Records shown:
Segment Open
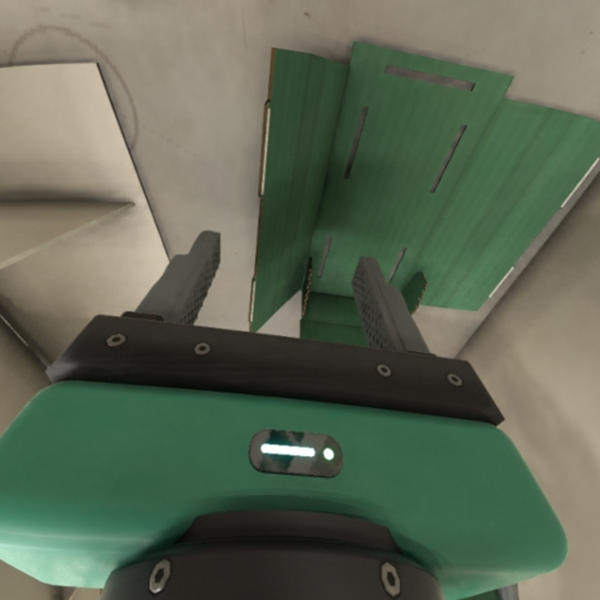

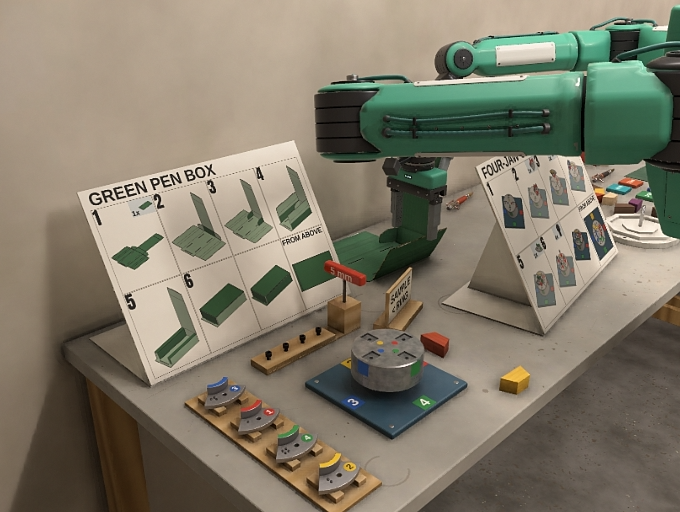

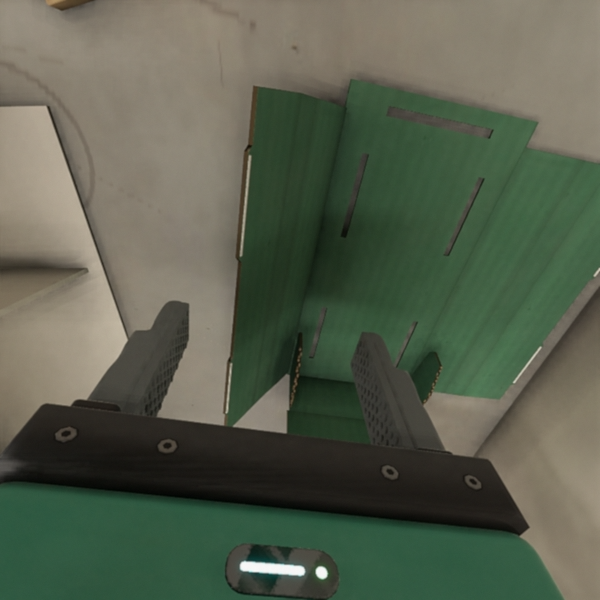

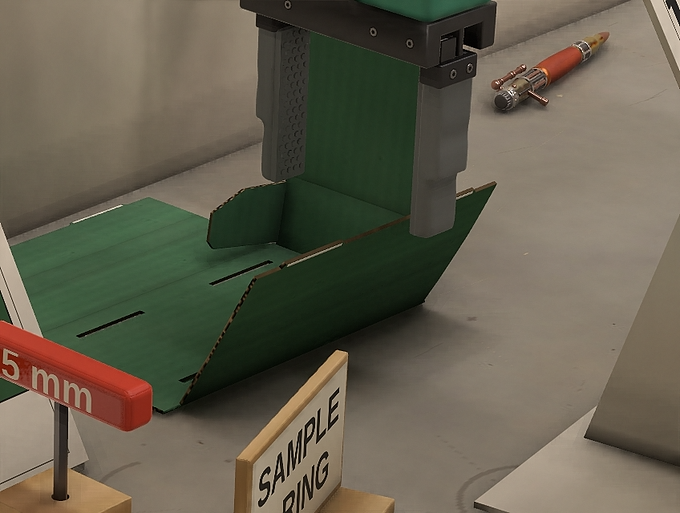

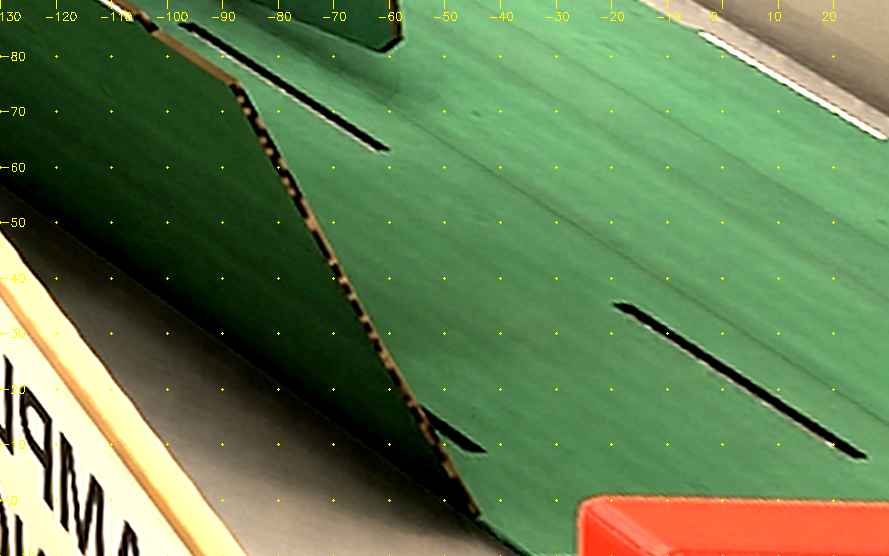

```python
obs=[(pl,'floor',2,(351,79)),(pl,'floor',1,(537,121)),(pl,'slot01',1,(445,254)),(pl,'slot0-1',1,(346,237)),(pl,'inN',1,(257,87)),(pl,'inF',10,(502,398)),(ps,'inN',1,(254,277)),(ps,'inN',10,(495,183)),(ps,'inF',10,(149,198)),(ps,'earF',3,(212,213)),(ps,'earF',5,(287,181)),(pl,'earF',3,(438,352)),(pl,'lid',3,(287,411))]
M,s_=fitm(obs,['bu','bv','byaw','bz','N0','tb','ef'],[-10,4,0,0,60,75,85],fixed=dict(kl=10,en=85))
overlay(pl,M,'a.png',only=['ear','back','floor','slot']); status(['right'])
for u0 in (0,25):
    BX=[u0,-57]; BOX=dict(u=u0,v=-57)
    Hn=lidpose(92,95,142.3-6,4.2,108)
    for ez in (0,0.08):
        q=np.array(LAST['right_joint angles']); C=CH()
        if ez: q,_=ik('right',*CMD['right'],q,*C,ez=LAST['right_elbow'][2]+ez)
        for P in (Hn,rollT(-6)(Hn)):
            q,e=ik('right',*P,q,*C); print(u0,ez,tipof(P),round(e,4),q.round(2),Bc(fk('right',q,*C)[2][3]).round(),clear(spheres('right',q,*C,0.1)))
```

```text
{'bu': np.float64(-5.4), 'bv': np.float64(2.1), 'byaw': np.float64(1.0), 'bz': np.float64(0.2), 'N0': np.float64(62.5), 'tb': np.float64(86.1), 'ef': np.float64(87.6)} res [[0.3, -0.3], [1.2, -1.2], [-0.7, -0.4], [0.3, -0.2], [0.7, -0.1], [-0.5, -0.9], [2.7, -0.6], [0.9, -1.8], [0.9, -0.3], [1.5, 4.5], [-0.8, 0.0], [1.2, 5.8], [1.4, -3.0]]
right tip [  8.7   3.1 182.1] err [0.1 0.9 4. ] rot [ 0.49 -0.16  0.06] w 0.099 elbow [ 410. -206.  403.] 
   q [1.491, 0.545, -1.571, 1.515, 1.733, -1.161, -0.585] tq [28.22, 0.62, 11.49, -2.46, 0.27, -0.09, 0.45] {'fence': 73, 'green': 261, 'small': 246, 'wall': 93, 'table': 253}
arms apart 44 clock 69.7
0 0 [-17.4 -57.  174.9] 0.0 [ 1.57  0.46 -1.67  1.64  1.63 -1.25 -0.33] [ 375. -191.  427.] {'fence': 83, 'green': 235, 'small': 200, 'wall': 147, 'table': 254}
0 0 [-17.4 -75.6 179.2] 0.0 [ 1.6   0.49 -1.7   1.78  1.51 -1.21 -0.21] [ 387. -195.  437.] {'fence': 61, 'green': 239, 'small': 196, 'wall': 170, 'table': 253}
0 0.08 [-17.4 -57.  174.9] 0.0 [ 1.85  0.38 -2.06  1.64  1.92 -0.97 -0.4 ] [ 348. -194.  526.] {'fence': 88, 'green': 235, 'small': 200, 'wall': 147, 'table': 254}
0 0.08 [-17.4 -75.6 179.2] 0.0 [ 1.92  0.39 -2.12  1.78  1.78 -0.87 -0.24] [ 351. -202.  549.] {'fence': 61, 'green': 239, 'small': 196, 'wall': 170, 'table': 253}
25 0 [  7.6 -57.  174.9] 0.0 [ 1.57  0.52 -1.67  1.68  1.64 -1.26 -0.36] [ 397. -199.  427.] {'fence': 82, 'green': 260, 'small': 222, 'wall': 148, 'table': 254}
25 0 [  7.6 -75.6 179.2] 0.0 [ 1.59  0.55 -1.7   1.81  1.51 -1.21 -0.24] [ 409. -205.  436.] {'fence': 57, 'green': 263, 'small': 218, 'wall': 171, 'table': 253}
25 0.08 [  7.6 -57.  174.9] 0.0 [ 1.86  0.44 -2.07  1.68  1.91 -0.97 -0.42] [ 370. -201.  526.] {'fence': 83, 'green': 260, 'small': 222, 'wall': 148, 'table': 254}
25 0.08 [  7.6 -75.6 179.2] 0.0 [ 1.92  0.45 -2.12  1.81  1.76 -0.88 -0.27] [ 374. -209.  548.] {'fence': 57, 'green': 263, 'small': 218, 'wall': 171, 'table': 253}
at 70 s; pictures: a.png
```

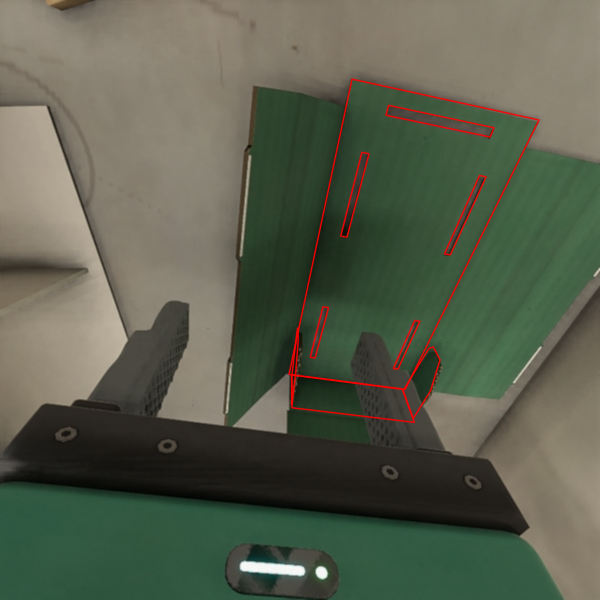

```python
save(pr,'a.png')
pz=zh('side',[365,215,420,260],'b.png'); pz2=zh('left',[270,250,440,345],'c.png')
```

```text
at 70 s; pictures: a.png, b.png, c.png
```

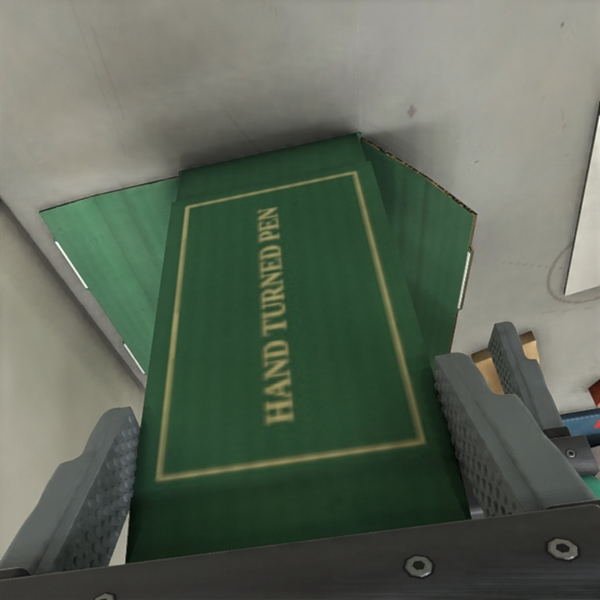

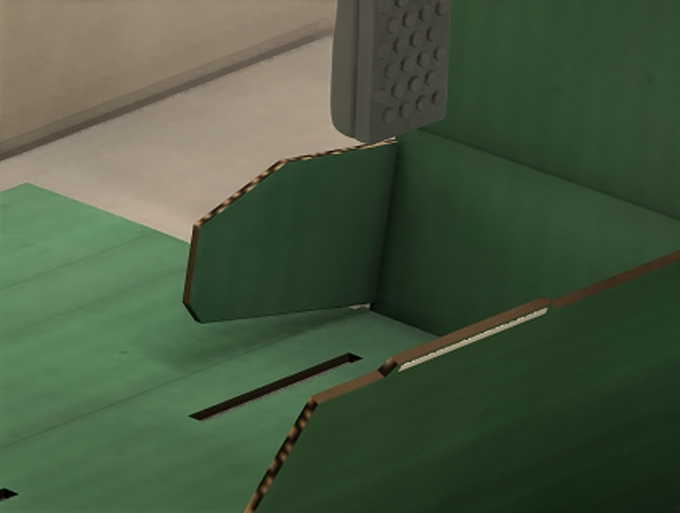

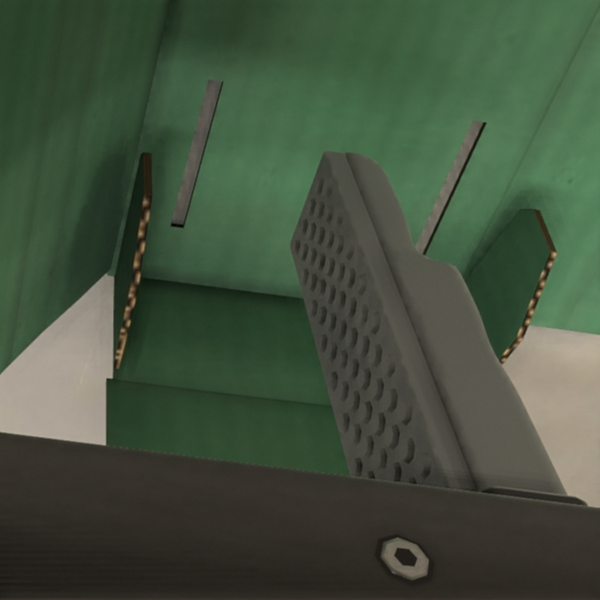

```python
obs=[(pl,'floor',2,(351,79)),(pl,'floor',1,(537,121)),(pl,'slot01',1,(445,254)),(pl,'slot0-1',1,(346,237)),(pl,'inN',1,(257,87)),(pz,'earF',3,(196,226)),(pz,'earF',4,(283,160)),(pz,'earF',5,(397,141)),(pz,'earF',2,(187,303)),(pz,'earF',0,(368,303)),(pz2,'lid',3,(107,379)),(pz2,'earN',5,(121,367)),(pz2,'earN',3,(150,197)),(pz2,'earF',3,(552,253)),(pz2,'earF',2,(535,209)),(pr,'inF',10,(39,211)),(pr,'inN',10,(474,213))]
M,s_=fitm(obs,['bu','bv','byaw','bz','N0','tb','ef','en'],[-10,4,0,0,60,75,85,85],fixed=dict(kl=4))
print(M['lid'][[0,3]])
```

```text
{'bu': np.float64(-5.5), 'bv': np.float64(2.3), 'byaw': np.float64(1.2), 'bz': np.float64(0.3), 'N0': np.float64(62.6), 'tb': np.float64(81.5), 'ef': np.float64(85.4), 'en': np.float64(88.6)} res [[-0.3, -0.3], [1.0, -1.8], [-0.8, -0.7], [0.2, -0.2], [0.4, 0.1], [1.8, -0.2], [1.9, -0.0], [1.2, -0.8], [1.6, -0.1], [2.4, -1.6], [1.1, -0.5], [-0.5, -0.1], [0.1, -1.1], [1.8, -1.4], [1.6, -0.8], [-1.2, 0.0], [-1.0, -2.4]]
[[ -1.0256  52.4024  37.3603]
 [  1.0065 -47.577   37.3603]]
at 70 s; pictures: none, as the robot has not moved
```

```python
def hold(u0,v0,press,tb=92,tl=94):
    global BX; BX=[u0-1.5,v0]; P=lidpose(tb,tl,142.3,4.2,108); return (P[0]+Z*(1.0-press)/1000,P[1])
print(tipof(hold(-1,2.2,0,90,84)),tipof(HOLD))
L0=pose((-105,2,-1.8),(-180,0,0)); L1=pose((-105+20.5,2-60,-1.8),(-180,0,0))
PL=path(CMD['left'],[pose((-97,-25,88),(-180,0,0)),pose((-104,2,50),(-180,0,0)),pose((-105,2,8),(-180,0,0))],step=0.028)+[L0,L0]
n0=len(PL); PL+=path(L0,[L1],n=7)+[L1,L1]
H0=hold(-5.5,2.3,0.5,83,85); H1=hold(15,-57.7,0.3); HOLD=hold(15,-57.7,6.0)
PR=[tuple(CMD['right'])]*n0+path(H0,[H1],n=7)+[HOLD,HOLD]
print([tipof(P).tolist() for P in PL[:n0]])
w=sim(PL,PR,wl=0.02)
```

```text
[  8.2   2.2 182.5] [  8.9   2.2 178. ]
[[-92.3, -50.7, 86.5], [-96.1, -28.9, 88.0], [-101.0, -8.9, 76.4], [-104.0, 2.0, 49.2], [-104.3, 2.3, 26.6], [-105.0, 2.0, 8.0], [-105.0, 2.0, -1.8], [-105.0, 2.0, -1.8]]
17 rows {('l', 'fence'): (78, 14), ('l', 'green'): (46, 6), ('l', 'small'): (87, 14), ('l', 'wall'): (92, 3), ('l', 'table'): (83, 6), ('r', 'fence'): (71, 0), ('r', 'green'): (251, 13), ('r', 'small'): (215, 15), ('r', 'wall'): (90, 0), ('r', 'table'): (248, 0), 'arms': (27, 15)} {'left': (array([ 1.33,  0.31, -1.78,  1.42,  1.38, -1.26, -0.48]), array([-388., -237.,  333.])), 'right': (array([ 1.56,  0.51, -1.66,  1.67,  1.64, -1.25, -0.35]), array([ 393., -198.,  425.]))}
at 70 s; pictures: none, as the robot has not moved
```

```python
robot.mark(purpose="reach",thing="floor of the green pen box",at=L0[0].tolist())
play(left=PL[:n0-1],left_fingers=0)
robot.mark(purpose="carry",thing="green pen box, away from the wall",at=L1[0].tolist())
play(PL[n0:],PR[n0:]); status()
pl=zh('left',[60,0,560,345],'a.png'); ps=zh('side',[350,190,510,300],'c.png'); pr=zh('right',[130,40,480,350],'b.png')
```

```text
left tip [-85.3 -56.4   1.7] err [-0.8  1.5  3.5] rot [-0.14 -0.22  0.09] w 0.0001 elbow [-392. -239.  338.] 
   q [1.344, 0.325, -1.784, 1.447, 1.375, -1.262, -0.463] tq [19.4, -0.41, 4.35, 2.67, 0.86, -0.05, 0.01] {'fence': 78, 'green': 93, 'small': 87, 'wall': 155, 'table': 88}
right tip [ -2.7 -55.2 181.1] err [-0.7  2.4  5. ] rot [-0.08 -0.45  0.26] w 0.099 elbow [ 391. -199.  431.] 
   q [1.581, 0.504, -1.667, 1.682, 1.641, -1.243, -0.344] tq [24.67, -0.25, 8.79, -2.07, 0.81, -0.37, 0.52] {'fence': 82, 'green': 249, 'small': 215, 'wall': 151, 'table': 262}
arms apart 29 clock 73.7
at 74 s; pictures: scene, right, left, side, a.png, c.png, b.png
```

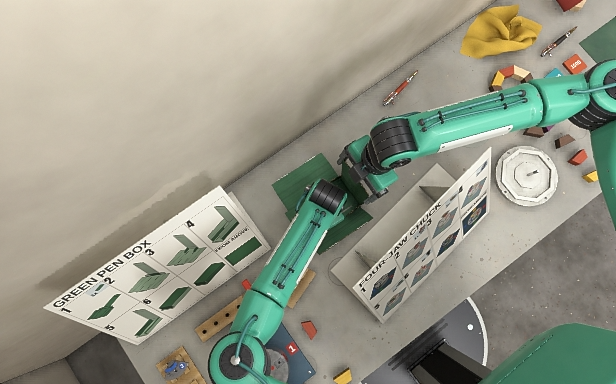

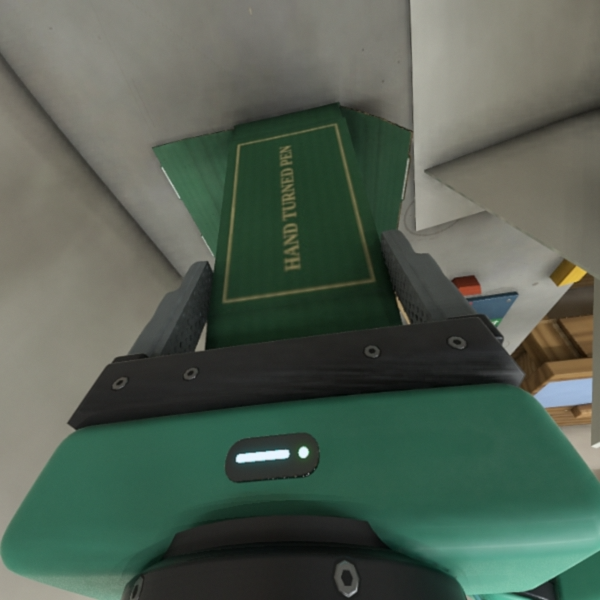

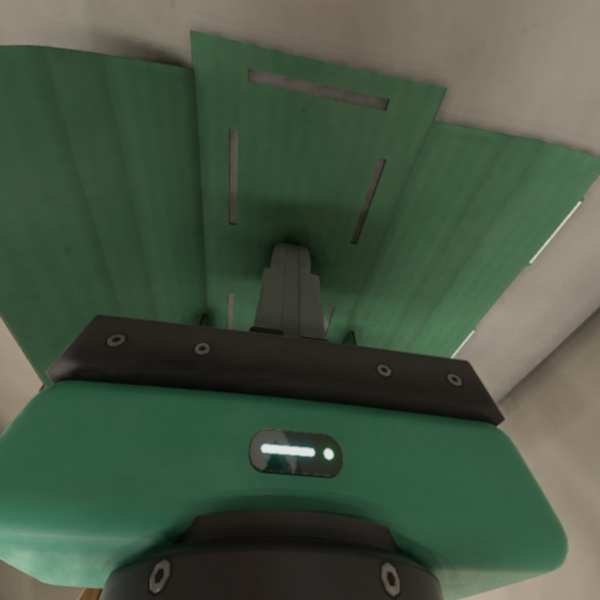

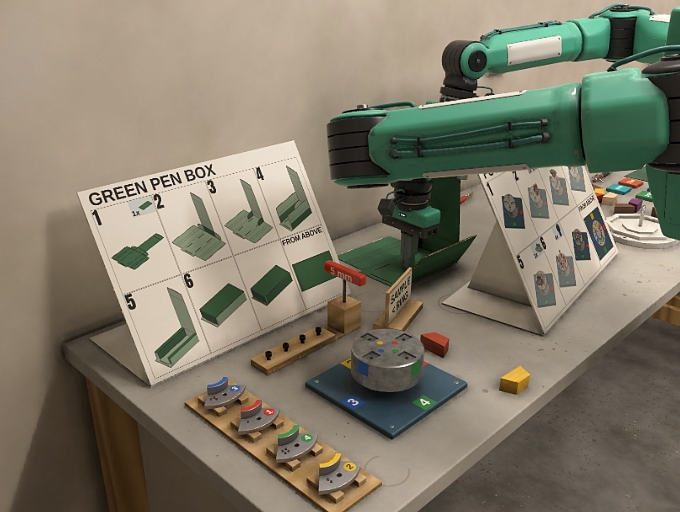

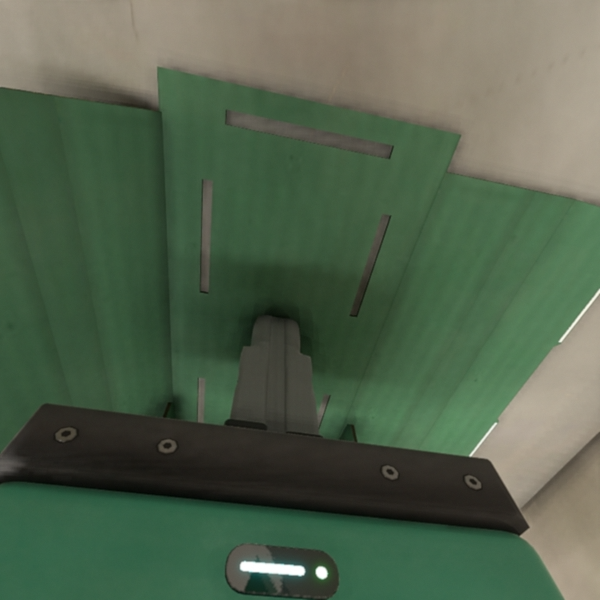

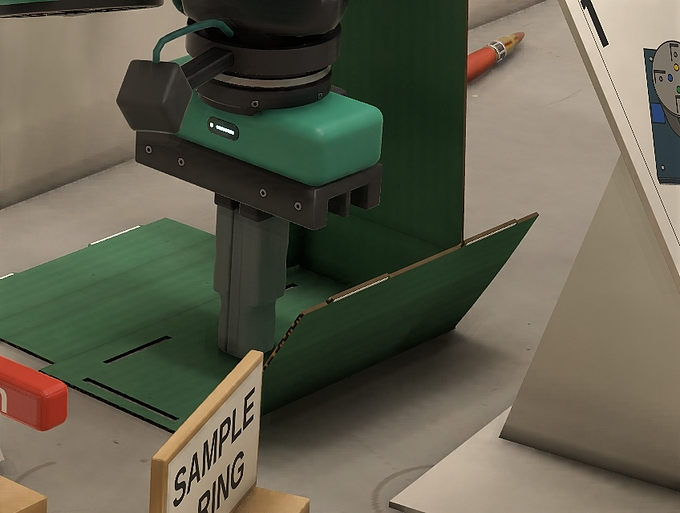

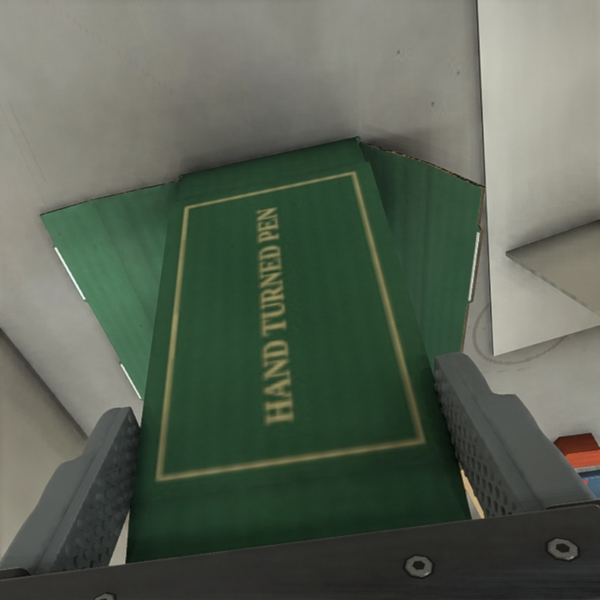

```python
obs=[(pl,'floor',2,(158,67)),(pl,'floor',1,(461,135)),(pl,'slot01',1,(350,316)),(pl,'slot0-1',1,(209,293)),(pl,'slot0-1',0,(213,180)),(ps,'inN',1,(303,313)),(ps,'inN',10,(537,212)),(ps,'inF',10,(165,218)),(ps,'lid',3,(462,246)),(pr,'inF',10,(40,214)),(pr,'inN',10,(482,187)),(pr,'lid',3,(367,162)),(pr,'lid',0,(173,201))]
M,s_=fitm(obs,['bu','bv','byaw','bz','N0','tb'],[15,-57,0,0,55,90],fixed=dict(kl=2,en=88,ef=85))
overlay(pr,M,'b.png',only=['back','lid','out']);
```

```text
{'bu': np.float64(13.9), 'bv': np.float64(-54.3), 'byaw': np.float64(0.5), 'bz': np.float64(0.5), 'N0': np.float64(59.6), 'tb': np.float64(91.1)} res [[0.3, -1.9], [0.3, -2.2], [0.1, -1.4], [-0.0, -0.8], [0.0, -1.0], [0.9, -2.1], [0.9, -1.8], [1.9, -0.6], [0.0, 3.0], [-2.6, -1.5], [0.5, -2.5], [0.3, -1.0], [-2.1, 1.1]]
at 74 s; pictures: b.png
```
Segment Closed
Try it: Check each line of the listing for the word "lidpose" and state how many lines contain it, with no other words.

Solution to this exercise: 2